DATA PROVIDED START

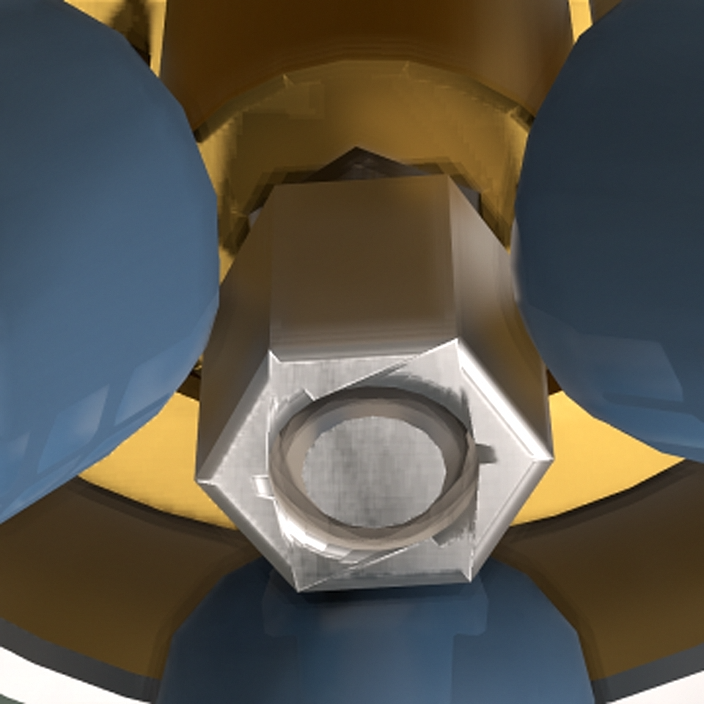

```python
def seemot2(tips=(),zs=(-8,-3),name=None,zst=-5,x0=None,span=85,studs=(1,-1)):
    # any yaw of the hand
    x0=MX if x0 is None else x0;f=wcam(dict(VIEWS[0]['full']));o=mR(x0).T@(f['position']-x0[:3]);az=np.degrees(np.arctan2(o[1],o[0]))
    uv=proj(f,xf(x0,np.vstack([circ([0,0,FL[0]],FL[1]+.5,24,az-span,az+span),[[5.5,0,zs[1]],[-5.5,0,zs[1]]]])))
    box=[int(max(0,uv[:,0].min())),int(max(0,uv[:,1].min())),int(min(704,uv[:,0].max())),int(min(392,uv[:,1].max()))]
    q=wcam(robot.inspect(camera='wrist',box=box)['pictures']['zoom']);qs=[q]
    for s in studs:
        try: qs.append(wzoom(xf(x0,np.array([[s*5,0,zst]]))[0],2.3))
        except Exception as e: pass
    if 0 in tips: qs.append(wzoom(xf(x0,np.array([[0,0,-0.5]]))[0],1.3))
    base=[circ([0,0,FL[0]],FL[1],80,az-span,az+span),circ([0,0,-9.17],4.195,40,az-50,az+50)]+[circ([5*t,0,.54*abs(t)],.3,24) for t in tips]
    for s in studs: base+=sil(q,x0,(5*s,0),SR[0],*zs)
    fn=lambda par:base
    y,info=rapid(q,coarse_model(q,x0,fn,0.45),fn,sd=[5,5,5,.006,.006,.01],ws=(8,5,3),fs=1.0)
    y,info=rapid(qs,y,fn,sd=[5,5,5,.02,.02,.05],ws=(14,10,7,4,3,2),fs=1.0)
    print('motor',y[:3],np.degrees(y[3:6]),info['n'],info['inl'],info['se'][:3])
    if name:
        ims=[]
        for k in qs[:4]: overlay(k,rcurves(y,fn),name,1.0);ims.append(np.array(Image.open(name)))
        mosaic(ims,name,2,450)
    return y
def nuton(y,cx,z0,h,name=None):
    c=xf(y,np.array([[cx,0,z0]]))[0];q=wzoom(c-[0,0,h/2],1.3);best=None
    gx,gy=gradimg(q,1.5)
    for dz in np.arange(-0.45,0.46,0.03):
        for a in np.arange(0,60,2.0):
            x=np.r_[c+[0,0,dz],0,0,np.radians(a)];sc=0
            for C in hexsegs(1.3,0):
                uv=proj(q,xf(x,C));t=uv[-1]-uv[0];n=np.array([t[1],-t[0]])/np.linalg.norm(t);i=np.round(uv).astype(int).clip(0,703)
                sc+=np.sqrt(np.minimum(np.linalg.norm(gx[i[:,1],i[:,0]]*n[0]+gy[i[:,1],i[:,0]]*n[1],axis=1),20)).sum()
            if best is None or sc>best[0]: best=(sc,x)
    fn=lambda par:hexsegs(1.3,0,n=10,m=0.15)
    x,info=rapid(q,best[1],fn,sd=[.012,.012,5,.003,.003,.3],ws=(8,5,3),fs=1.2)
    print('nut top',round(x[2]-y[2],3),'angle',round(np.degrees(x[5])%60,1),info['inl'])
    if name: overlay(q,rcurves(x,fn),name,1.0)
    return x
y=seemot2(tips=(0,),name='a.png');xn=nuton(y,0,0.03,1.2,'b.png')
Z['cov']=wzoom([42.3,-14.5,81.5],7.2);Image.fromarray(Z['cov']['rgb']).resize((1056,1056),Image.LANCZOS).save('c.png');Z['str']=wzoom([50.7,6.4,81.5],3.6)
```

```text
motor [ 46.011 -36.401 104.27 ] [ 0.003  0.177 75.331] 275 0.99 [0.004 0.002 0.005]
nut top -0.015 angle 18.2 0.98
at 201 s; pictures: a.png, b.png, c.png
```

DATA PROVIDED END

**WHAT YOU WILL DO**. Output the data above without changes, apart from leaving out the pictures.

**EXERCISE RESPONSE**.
```python
def seemot2(tips=(),zs=(-8,-3),name=None,zst=-5,x0=None,span=85,studs=(1,-1)):
    # any yaw of the hand
    x0=MX if x0 is None else x0;f=wcam(dict(VIEWS[0]['full']));o=mR(x0).T@(f['position']-x0[:3]);az=np.degrees(np.arctan2(o[1],o[0]))
    uv=proj(f,xf(x0,np.vstack([circ([0,0,FL[0]],FL[1]+.5,24,az-span,az+span),[[5.5,0,zs[1]],[-5.5,0,zs[1]]]])))
    box=[int(max(0,uv[:,0].min())),int(max(0,uv[:,1].min())),int(min(704,uv[:,0].max())),int(min(392,uv[:,1].max()))]
    q=wcam(robot.inspect(camera='wrist',box=box)['pictures']['zoom']);qs=[q]
    for s in studs:
        try: qs.append(wzoom(xf(x0,np.array([[s*5,0,zst]]))[0],2.3))
        except Exception as e: pass
    if 0 in tips: qs.append(wzoom(xf(x0,np.array([[0,0,-0.5]]))[0],1.3))
    base=[circ([0,0,FL[0]],FL[1],80,az-span,az+span),circ([0,0,-9.17],4.195,40,az-50,az+50)]+[circ([5*t,0,.54*abs(t)],.3,24) for t in tips]
    for s in studs: base+=sil(q,x0,(5*s,0),SR[0],*zs)
    fn=lambda par:base
    y,info=rapid(q,coarse_model(q,x0,fn,0.45),fn,sd=[5,5,5,.006,.006,.01],ws=(8,5,3),fs=1.0)
    y,info=rapid(qs,y,fn,sd=[5,5,5,.02,.02,.05],ws=(14,10,7,4,3,2),fs=1.0)
    print('motor',y[:3],np.degrees(y[3:6]),info['n'],info['inl'],info['se'][:3])
    if name:
        ims=[]
        for k in qs[:4]: overlay(k,rcurves(y,fn),name,1.0);ims.append(np.array(Image.open(name)))
        mosaic(ims,name,2,450)
    return y
def nuton(y,cx,z0,h,name=None):
    c=xf(y,np.array([[cx,0,z0]]))[0];q=wzoom(c-[0,0,h/2],1.3);best=None
    gx,gy=gradimg(q,1.5)
    for dz in np.arange(-0.45,0.46,0.03):
        for a in np.arange(0,60,2.0):
            x=np.r_[c+[0,0,dz],0,0,np.radians(a)];sc=0
            for C in hexsegs(1.3,0):
                uv=proj(q,xf(x,C));t=uv[-1]-uv[0];n=np.array([t[1],-t[0]])/np.linalg.norm(t);i=np.round(uv).astype(int).clip(0,703)
                sc+=np.sqrt(np.minimum(np.linalg.norm(gx[i[:,1],i[:,0]]*n[0]+gy[i[:,1],i[:,0]]*n[1],axis=1),20)).sum()
            if best is None or sc>best[0]: best=(sc,x)
    fn=lambda par:hexsegs(1.3,0,n=10,m=0.15)
    x,info=rapid(q,best[1],fn,sd=[.012,.012,5,.003,.003,.3],ws=(8,5,3),fs=1.2)
    print('nut top',round(x[2]-y[2],3),'angle',round(np.degrees(x[5])%60,1),info['inl'])
    if name: overlay(q,rcurves(x,fn),name,1.0)
    return x
y=seemot2(tips=(0,),name='a.png');xn=nuton(y,0,0.03,1.2,'b.png')
Z['cov']=wzoom([42.3,-14.5,81.5],7.2);Image.fromarray(Z['cov']['rgb']).resize((1056,1056),Image.LANCZOS).save('c.png');Z['str']=wzoom([50.7,6.4,81.5],3.6)
```

```text
motor [ 46.011 -36.401 104.27 ] [ 0.003  0.177 75.331] 275 0.99 [0.004 0.002 0.005]
nut top -0.015 angle 18.2 0.98
at 201 s; pictures: a.png, b.png, c.png
```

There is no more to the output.